Spain will experiment with four-day workweek, a first for Europe

来源:中国日报    2021-03-17 14:56



        For years, advocates for a four-day workweek have argued that a compressed schedule could lead to more productivity and a better work-life balance — a perspective that has gained credence in some countries amid the coronavirus pandemic, which has wrought drastic changes to the way people work.
        Spain is about to find out firsthand whether it works. The country is poised to become one of the first to experiment with a 32-hour workweek, which would allow workers to spend less time at the office without any change in pay.
        Exactly what the pilot program will look like is unclear: An individual with the industry ministry told the Guardian that nearly every detail was still up for negotiation, including how many companies will be involved and how long the experiment will last.
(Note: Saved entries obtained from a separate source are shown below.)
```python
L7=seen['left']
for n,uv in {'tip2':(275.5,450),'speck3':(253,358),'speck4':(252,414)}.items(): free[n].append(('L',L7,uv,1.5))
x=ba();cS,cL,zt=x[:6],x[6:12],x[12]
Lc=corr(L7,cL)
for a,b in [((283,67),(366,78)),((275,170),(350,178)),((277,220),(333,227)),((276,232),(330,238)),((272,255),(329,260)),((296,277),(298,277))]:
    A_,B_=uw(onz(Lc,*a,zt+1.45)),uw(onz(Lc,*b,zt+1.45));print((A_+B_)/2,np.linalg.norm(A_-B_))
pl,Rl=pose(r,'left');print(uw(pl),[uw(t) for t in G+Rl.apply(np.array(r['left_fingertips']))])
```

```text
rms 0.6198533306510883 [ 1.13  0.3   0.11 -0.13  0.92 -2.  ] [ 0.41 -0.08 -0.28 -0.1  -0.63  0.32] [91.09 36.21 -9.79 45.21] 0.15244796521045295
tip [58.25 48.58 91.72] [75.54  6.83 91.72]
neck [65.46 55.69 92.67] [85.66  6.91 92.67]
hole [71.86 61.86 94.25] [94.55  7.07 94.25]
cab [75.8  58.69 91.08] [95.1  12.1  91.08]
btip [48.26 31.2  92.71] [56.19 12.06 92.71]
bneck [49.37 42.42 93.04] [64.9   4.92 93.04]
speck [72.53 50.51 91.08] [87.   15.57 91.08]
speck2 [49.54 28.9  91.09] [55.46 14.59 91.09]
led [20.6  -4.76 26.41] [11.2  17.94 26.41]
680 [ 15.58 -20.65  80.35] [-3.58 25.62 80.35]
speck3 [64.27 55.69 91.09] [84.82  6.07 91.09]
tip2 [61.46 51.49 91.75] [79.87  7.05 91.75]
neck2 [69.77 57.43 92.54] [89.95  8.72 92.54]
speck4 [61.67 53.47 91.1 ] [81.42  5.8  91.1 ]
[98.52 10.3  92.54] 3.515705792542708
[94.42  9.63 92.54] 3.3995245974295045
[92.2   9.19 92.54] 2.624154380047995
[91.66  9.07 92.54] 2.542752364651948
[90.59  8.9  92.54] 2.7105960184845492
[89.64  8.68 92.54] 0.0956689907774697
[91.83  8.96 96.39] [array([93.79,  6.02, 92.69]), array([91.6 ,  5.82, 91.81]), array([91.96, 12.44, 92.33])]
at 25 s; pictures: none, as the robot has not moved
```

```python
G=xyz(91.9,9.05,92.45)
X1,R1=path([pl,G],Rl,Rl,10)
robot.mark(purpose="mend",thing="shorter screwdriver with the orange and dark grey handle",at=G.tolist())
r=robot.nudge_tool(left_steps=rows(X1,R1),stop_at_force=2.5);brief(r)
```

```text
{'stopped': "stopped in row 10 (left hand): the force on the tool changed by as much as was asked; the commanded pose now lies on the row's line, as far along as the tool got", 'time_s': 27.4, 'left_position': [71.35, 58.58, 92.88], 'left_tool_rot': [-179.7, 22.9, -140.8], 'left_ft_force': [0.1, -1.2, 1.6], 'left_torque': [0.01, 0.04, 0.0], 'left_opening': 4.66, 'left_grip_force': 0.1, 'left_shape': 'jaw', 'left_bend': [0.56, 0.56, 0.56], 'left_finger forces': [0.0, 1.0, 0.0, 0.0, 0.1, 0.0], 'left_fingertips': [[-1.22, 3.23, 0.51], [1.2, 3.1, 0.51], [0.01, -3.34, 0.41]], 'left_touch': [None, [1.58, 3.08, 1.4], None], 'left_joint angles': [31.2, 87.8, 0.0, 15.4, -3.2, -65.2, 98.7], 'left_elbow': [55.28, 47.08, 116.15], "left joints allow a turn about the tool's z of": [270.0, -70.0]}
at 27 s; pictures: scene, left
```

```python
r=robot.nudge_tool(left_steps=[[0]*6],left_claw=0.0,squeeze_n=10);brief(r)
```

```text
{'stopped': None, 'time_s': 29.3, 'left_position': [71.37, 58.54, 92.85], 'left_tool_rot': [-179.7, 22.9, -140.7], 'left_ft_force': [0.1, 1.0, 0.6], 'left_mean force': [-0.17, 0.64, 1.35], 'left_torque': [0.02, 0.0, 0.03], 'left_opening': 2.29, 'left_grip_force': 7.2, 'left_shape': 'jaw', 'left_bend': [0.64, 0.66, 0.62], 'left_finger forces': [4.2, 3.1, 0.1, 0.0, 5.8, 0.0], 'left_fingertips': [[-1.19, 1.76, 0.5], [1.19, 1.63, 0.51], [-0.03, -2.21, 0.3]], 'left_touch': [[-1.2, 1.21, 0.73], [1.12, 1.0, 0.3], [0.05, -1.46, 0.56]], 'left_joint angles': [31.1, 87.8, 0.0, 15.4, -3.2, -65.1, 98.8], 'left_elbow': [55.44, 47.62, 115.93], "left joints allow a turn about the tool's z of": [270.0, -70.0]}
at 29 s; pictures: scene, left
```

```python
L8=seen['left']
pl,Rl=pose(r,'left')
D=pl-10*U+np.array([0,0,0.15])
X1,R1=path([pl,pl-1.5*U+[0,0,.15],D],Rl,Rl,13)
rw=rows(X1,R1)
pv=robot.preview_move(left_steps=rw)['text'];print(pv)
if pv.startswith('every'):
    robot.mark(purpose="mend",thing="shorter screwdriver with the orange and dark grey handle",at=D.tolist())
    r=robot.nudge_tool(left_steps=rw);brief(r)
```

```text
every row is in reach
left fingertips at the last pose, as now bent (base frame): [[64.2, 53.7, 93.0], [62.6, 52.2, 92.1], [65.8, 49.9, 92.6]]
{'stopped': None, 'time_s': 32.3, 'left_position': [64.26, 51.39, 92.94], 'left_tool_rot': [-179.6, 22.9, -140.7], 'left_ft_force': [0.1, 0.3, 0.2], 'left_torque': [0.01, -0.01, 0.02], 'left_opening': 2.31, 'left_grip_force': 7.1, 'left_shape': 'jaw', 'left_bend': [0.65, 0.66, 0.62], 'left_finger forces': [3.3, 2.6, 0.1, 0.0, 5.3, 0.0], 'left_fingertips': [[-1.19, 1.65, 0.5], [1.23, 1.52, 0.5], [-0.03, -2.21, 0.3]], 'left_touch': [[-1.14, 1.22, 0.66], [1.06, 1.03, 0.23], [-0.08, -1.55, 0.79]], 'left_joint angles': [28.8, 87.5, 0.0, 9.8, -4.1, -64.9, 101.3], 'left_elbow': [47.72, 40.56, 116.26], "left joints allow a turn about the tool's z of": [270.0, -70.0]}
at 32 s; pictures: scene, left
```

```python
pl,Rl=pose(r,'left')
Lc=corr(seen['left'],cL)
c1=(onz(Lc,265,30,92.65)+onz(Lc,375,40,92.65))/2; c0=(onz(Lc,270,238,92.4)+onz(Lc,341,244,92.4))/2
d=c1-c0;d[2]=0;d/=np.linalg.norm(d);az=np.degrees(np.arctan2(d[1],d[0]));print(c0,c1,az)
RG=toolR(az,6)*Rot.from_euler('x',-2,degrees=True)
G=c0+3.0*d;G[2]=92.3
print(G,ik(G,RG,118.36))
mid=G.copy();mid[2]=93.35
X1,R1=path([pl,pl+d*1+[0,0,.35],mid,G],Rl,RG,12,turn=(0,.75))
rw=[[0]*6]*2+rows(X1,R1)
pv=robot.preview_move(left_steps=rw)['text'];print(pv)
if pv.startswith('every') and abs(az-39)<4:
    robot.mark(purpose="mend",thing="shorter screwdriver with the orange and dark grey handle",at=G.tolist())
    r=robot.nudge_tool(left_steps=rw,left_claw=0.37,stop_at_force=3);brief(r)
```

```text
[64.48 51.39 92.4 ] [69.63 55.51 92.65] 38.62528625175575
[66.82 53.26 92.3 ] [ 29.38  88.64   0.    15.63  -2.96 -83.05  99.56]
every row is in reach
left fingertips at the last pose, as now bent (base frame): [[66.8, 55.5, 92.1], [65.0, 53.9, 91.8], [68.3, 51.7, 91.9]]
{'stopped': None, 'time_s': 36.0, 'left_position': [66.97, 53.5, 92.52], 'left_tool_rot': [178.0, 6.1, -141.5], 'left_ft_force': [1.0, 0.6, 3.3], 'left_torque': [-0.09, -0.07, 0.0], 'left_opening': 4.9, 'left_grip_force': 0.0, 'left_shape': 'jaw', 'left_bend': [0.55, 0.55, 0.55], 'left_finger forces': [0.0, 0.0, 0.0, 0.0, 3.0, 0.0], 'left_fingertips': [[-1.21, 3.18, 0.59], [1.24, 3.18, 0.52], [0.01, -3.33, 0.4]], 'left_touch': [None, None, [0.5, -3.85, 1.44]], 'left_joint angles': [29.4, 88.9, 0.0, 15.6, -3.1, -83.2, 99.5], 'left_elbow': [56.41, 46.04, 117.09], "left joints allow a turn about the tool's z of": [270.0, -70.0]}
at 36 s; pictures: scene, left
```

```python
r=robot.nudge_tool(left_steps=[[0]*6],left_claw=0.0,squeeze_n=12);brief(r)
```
        The test run was proposed by Más País, a left-wing party that has argued that longer hours don’t necessarily lead to higher productivity, and it is now in talks with the government to figure out the exact details of the arrangement. According to Spanish media outlets, the pilot program is intended to reduce employers’ risk by having the government make up the difference in salary when workers switch to a four-day schedule.
        The experiment is expected to cost about 50 million euros and last three years. According to the Guardian, it could begin as early as this fall.
        In May, New Zealand Prime Minister Jacinda Ardern suggested employers should consider the switch to a four-day week “if that’s something that would work for your workplace.”
        Large corporations like Microsoft and Shake Shack have experimented with four-day workweeks in the past, but Spain’s pilot program would be much larger in scale. Más País calculates that the budget should be enough to allow around 200 companies to take part. That means that anywhere from 3,000 to 6,000 workers would have regular three-day weekends, according to the Guardian.
        Spain was one of the first countries in western Europe to limit the workday to eight hours, but recent studies have found Spanish workers put in more hours than many of their European counterparts, with no corresponding increase in productivity.
        Proponents of a four-day workweek argue that allowing more people to work fewer hours could go a long way in addressing the high unemployment rates that have plagued so many countries throughout the pandemic. But many business leaders have been less than enthusiastic about cutting hours without cutting pay, which is where Spain’s proposal to cover some of the costs comes in.